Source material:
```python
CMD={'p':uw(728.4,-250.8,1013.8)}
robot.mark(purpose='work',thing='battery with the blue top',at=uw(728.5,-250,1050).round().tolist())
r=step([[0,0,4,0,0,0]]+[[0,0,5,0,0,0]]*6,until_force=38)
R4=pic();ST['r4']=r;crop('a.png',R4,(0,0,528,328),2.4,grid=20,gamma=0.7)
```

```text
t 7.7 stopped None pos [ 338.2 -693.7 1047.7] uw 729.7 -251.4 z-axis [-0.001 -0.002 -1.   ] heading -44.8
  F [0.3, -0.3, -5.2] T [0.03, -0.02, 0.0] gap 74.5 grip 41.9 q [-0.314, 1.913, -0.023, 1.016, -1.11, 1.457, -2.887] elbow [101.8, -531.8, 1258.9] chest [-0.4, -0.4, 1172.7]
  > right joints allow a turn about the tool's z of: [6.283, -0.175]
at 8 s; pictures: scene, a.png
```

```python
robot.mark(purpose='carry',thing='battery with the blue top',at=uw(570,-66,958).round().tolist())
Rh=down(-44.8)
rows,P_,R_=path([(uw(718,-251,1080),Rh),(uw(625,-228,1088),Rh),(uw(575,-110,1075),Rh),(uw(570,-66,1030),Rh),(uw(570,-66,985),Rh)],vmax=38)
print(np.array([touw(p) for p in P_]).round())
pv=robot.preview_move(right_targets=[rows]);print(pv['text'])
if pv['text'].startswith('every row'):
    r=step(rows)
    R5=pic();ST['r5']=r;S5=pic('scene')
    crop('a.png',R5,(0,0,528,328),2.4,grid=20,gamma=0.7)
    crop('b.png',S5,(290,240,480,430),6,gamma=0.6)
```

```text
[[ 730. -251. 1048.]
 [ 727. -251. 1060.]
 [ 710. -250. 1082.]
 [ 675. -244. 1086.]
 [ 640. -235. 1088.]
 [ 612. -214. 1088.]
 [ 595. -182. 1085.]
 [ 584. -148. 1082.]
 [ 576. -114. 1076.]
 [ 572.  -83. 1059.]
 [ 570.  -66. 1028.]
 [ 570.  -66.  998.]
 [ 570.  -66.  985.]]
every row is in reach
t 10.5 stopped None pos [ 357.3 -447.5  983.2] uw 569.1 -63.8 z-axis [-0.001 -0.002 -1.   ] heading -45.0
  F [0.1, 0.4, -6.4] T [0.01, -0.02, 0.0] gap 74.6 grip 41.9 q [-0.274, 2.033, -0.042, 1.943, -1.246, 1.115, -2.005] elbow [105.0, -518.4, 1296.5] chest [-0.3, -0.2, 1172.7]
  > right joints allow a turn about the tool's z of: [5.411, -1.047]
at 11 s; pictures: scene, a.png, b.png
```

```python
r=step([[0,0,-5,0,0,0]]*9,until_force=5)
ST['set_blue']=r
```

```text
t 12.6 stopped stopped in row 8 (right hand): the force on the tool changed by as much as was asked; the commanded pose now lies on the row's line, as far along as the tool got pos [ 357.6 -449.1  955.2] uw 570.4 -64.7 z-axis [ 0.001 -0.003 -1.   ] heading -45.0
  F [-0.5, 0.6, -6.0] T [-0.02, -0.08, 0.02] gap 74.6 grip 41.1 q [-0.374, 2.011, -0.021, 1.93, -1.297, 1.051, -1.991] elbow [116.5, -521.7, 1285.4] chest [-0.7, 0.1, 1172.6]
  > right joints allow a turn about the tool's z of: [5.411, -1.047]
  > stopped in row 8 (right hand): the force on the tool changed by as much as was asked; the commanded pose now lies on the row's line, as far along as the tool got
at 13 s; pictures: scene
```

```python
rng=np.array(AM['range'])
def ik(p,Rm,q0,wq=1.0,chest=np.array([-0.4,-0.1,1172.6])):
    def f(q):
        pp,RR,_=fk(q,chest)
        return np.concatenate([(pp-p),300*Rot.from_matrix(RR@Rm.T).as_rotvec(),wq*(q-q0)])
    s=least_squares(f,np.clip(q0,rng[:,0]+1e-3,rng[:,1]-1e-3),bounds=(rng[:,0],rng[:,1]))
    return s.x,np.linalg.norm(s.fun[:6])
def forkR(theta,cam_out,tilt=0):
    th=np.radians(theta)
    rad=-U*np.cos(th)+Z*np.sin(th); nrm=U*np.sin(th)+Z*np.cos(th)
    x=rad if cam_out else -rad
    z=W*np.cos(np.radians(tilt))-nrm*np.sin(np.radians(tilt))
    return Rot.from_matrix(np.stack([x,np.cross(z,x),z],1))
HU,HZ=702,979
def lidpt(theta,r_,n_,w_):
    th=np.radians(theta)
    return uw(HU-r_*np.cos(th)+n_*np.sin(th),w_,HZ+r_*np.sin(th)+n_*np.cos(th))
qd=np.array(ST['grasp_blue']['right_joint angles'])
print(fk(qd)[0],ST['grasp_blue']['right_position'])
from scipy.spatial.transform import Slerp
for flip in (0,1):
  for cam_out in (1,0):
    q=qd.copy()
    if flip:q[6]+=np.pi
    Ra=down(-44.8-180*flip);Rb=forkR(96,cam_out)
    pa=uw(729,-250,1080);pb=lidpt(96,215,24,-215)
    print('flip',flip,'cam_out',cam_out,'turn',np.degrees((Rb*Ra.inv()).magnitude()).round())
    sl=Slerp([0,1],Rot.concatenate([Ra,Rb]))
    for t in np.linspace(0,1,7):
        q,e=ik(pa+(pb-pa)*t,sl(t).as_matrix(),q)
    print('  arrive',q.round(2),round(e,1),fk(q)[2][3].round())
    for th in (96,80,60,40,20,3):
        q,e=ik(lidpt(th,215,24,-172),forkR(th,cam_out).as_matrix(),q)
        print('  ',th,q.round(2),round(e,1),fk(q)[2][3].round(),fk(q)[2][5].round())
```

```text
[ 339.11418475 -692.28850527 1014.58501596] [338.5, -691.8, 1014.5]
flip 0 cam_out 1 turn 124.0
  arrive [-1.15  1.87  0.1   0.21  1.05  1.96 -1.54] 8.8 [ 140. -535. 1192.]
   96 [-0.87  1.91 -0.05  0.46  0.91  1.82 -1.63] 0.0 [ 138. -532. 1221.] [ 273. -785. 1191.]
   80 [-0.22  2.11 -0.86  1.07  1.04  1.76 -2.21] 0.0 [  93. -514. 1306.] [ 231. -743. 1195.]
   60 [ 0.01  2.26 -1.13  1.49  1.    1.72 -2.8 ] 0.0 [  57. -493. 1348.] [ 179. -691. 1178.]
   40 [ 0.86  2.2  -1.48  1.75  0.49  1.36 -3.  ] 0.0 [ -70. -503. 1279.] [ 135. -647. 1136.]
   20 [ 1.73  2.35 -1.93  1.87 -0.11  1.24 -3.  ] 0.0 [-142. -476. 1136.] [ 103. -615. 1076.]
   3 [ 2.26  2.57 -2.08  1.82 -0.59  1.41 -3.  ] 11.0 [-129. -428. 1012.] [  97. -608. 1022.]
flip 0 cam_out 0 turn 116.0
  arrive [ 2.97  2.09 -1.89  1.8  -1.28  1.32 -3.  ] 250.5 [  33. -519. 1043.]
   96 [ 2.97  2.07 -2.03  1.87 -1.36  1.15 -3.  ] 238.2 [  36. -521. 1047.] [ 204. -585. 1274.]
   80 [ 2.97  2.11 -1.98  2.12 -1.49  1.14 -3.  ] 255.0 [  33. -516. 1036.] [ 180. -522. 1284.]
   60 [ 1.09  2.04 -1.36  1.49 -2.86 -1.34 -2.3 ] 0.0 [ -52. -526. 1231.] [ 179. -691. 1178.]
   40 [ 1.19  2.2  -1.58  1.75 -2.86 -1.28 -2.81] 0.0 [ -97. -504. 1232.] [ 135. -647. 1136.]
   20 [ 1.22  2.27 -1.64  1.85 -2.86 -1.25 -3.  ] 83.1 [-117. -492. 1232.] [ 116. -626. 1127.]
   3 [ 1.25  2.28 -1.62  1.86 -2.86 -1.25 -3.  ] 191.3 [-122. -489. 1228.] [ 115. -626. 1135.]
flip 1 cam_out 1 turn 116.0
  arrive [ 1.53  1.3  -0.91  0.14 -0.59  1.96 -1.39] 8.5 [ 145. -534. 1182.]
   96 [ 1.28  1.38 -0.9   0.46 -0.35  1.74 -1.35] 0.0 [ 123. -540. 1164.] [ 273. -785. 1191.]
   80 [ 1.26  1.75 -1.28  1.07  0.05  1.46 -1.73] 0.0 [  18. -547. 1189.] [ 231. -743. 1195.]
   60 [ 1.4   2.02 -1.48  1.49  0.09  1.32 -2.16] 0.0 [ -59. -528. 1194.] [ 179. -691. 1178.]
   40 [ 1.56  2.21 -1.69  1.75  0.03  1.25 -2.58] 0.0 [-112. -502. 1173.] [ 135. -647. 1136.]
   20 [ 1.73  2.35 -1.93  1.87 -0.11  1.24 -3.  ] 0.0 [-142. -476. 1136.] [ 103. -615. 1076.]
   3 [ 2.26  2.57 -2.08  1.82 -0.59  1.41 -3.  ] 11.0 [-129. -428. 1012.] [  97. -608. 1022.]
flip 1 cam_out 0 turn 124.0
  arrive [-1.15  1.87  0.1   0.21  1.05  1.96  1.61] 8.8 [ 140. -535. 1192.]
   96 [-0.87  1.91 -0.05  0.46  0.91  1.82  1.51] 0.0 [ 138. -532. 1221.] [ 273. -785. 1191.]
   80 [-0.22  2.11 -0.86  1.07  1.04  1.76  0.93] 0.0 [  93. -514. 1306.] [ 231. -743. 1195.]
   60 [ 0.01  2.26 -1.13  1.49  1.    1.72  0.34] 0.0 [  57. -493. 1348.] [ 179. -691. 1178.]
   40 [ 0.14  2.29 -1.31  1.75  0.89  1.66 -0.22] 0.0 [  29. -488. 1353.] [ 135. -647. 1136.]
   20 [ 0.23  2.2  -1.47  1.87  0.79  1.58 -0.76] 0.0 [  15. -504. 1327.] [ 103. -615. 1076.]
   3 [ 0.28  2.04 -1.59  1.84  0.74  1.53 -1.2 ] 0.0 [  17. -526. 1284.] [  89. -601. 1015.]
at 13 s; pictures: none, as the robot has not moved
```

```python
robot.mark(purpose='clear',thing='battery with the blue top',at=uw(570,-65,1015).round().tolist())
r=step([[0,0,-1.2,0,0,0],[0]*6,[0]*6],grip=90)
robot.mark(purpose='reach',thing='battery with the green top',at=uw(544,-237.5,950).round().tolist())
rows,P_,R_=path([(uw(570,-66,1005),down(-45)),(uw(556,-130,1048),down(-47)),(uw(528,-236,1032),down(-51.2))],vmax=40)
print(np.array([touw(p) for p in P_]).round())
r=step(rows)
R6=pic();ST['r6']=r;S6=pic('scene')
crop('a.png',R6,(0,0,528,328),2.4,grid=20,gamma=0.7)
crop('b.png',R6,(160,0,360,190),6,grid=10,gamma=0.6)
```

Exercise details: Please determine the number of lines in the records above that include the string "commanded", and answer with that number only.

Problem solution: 2